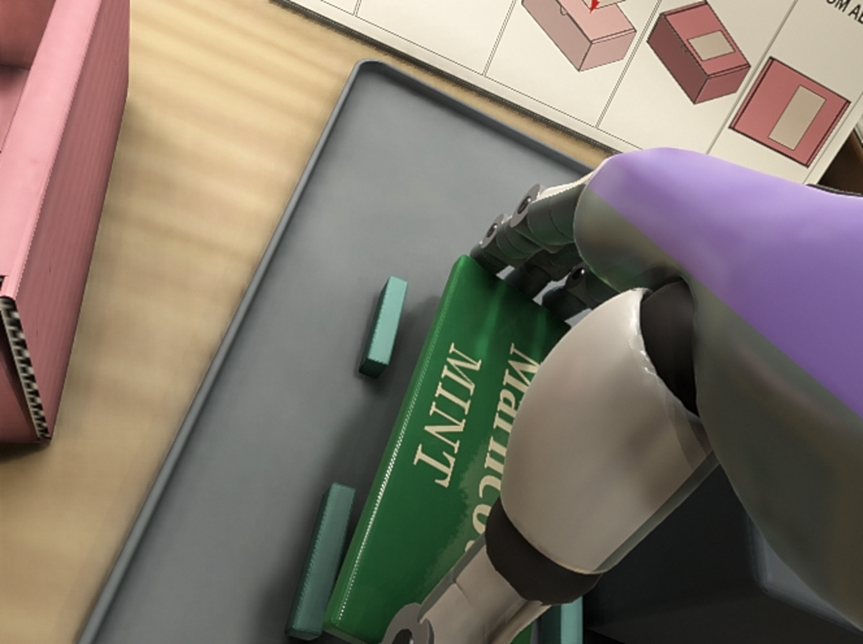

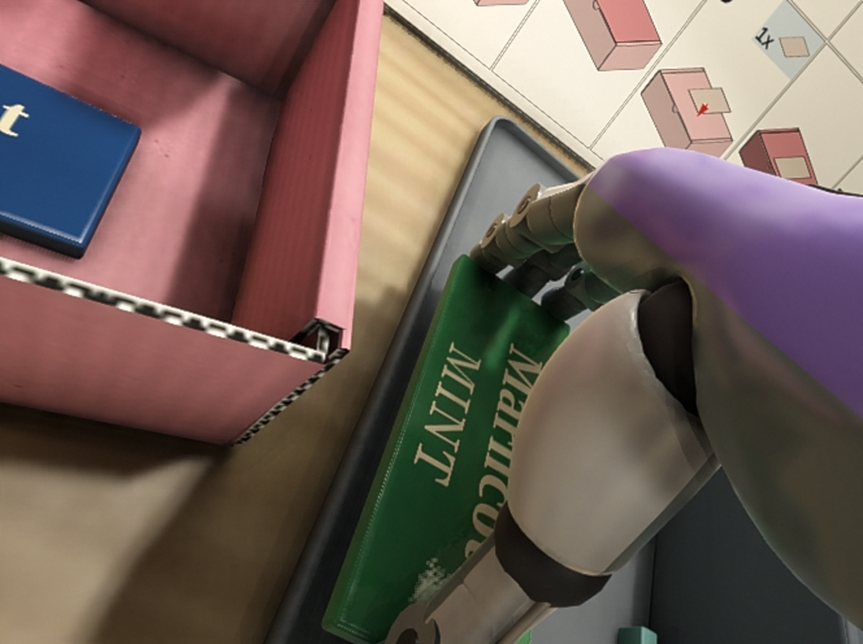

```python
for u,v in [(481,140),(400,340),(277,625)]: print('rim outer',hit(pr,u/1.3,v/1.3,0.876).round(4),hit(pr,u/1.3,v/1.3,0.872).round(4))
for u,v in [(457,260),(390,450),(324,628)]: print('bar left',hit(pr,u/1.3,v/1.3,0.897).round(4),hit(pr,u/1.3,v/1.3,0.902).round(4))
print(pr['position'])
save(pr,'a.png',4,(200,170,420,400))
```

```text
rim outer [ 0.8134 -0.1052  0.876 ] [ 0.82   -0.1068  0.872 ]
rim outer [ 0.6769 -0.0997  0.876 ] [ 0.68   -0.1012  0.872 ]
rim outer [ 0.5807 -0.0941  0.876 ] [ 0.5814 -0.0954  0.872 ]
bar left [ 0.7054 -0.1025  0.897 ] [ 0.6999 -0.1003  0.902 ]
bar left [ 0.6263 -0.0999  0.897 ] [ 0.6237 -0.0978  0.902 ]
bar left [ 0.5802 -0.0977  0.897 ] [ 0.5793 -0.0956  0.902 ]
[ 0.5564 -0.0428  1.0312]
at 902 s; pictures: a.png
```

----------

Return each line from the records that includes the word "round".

for u,v in [(481,140),(400,340),(277,625)]: print('rim outer',hit(pr,u/1.3,v/1.3,0.876).round(4),hit(pr,u/1.3,v/1.3,0.872).round(4))
for u,v in [(457,260),(390,450),(324,628)]: print('bar left',hit(pr,u/1.3,v/1.3,0.897).round(4),hit(pr,u/1.3,v/1.3,0.902).round(4))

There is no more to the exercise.